2. Write another program which decodes the code of part 1 using the Berlekamp-Massey algorithm to decode up to three errors. Test your program in two ways:
   1. First, take a lengthy file, encode it, then decode it, and make sure that the decoded file is identical to the original file. For this test, you should create a stand-alone program which accepts two command-line arguments, the name of the encoded file and the name of the decoded file.
   2. Second, generate all possible patterns of up to three bits, and show that the decoder is able to correct them all. (This will probably need to be a separate program from the previous one.) This task will be easier if you write your decoder as a subroutine, say bchdecode(char *instream, char *outstream), which takes the input stream and returns a decoded output stream.

      Since the code is linear, go ahead and assume that the all-zero code word is sent, and simply generate the error pattern. To generate all patterns of up to three bits, you may want to use a piece of code like the following. Even though it produces some error patterns more than once, it is thorough and easy.

      
      ...
      char bit[15];
      char decodedbit[15];
      /* generate patterns of three bits */
      for(b1 = 0; b1 < 15; b1++) {            /* first error bit */
         for(b2 = 0; b2 < 15; b2++) {         /* second error bit */
            for(b3 = 0; b3 < 15; b3++) {      /* third error bit */
               for(i = 0; i < 15; i++)        /* set all prior bits to zero */
                  bit[i] = 0;
               /* now assign the error bits */
               bit[b1] = 1;
               bit[b2] = 1;
               bit[b3] = 1;
      
               bchdecode(bit,decodedbit);  /* <--- this is the subroutine you write */
      
               /* see if any errors left */
               for(i = 0; i < 15; i++) {
                  if(decodedbit[i]) {
                    printf("error on bitstream: ");
                    for(j = 0; j < 15; j++) {
                       printf("%d",decodedbit[j]);
                    }
                    printf("\n");
                    break;
                  }
               }
            }
         }
      }
      

   You should provide a list of all the patterns of three errors that your program was not able to correct. There should be none! Don't give me a list of the errors it was able to correct - it would be pages long.
3. Write a stand-alone program that systematically encodes a (255,249) Reed-Solomon decoder capable of correcting up to three errors. Use
   
   $$p(x) = 1+x+x^2+x^7+x^8.$$
   
   
   as the primitive polynomial to generate the field, and use a narrow-sense Reed-Solomon code.
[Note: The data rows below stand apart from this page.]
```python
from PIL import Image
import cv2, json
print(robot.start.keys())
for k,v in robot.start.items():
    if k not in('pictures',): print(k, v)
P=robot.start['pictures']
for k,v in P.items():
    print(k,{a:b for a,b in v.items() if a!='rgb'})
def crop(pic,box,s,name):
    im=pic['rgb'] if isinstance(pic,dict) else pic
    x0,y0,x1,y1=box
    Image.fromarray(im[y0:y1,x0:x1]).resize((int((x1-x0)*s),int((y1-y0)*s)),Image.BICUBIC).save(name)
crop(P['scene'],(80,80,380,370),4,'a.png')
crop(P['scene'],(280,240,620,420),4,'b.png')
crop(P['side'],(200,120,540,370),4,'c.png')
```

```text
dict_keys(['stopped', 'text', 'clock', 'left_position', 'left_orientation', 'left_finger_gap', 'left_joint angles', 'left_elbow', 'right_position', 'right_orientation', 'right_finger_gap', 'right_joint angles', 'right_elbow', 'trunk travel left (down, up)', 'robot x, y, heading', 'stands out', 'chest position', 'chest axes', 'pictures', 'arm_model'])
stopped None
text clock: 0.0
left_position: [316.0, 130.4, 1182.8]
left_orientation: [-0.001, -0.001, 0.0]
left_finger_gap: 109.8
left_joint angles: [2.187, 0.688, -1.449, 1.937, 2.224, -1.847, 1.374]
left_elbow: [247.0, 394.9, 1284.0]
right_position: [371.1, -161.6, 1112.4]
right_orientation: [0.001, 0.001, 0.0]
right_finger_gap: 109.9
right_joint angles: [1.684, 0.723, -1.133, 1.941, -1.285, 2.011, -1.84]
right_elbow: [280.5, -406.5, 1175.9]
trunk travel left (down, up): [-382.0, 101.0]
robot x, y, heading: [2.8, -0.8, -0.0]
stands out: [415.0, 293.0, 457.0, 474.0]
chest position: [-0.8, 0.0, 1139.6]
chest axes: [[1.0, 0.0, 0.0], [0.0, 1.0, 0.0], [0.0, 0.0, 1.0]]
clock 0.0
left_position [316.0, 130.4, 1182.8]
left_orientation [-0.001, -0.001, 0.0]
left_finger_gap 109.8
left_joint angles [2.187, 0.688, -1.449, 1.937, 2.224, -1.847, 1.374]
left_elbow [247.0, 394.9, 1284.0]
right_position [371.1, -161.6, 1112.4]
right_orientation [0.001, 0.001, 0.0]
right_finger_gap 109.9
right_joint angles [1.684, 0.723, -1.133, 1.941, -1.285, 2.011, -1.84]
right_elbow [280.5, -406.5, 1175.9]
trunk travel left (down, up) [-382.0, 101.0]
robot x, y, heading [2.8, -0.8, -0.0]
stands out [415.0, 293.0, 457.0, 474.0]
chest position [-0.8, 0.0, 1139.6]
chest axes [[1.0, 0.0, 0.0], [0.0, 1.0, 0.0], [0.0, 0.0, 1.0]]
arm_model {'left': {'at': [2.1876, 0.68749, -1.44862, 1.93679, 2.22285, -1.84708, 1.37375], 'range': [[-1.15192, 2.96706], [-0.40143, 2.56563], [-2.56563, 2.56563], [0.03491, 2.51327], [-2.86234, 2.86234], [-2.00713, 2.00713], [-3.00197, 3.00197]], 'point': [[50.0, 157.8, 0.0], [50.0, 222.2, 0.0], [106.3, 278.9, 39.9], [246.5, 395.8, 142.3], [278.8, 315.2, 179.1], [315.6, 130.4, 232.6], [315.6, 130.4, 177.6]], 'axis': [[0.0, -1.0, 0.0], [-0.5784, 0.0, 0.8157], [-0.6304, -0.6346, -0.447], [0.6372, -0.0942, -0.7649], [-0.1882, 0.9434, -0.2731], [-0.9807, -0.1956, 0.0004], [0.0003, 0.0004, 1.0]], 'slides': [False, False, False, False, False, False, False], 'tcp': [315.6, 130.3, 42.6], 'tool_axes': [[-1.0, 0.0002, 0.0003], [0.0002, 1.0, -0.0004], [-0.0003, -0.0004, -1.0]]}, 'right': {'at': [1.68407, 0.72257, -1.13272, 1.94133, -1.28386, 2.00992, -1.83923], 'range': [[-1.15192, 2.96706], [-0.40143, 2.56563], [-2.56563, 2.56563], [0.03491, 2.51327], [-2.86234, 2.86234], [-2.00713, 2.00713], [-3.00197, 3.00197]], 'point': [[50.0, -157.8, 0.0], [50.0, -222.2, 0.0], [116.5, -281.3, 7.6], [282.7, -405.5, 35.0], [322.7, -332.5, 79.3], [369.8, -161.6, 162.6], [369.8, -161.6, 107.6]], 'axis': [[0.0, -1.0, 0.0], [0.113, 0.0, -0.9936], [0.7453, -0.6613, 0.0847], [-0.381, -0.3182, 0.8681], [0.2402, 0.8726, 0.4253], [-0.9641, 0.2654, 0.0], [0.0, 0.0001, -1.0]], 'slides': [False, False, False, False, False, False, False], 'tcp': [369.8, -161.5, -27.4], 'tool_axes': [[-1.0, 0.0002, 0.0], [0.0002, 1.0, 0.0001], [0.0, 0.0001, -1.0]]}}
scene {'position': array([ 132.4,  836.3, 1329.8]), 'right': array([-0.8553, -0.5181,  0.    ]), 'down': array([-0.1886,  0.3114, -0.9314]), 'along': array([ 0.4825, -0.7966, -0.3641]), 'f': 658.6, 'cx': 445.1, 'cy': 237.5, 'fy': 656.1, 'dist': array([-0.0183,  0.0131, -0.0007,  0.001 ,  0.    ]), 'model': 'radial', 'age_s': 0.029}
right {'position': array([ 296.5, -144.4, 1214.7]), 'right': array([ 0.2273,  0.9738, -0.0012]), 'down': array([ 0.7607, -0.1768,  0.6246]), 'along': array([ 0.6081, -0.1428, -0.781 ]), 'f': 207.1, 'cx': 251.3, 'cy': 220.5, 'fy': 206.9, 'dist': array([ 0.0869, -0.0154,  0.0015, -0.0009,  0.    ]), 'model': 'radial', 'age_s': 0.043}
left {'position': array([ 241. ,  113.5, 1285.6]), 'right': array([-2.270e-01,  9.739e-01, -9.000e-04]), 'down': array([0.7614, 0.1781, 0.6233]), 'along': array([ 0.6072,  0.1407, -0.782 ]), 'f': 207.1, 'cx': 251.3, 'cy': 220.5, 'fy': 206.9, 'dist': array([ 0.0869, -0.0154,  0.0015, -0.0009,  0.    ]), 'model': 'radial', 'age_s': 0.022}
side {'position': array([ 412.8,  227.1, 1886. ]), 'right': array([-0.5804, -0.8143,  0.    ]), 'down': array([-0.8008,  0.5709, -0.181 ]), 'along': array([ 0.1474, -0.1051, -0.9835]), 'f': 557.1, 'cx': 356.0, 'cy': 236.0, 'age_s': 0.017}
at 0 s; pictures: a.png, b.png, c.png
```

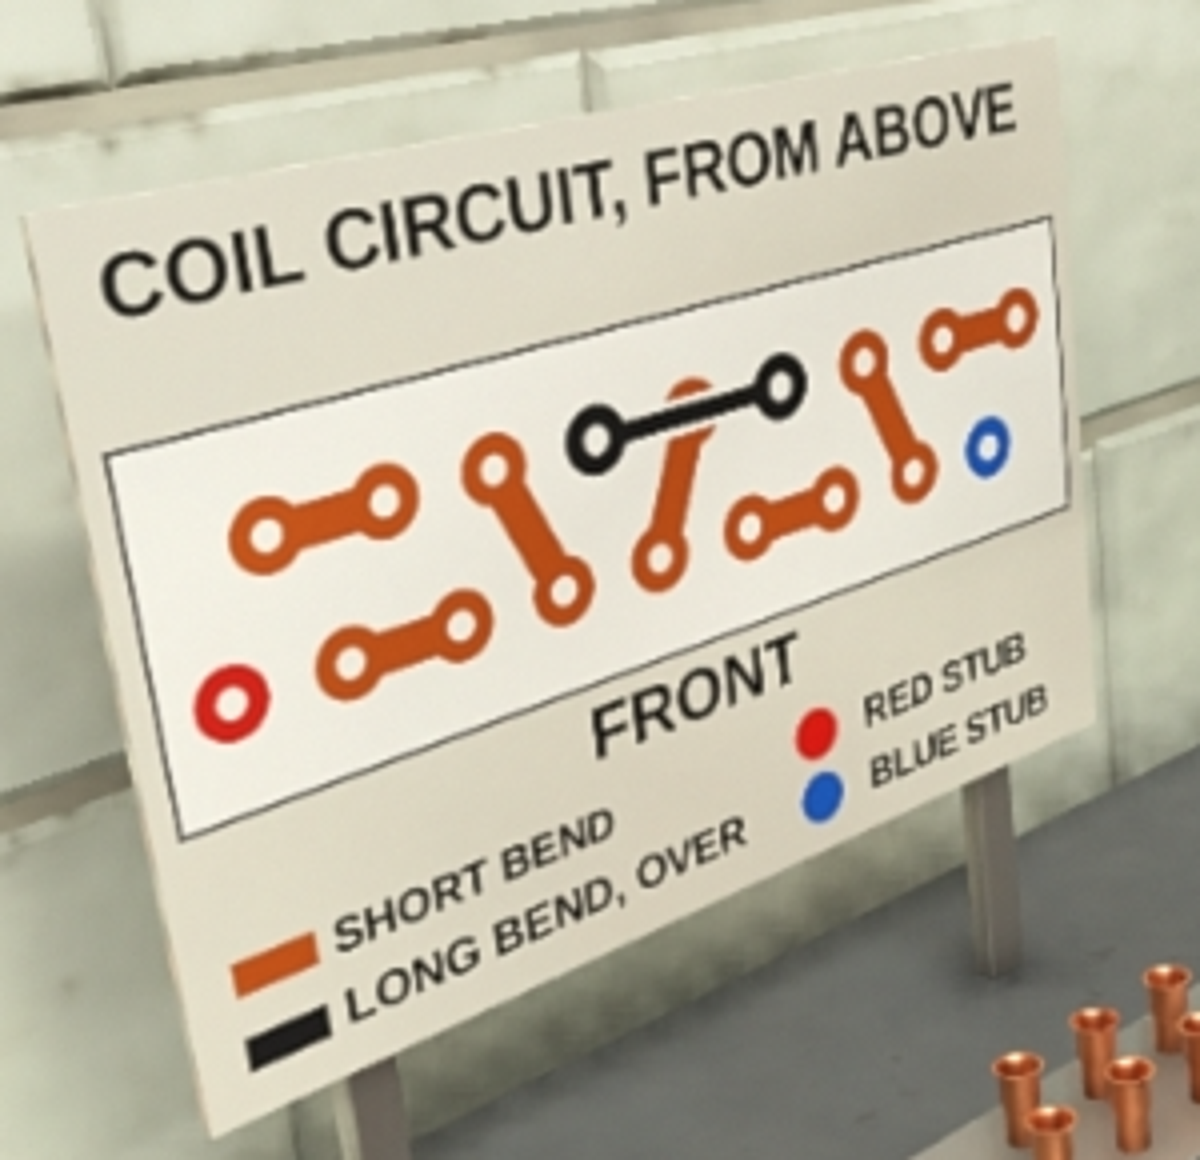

This program should accept command-line arguments, as in

   
   rsencode inputfile codedfile
   

4. Write a stand-alone program that decodes the Reed-Solomon code from the last step. The program should accept command-line arguments, as in

   
   rsdecode codedfile decodedfile
   

   Use the Berlekamp-Massey decoding algorithm.

   Test your decoder by generating at least 1000 random patterns of up to three nonzero digits out of the 255, with the other digits equal to zero, and verify that your decoder is able to correct them all. (This may require a separate program, or a separate mode of operation.

5. Also, test your program by passing a very large encoded file through the channel model program you developed for Program 4. Count the number of errors before decoding, and after decoding.

6. Extra credit: Provide another implementation of the Reed-Solomon decoder using Euclidean algorithm decoding.

Turn in your program listings, errors not corrected (if any!), and a discussion of items learned, issues, problems, etc.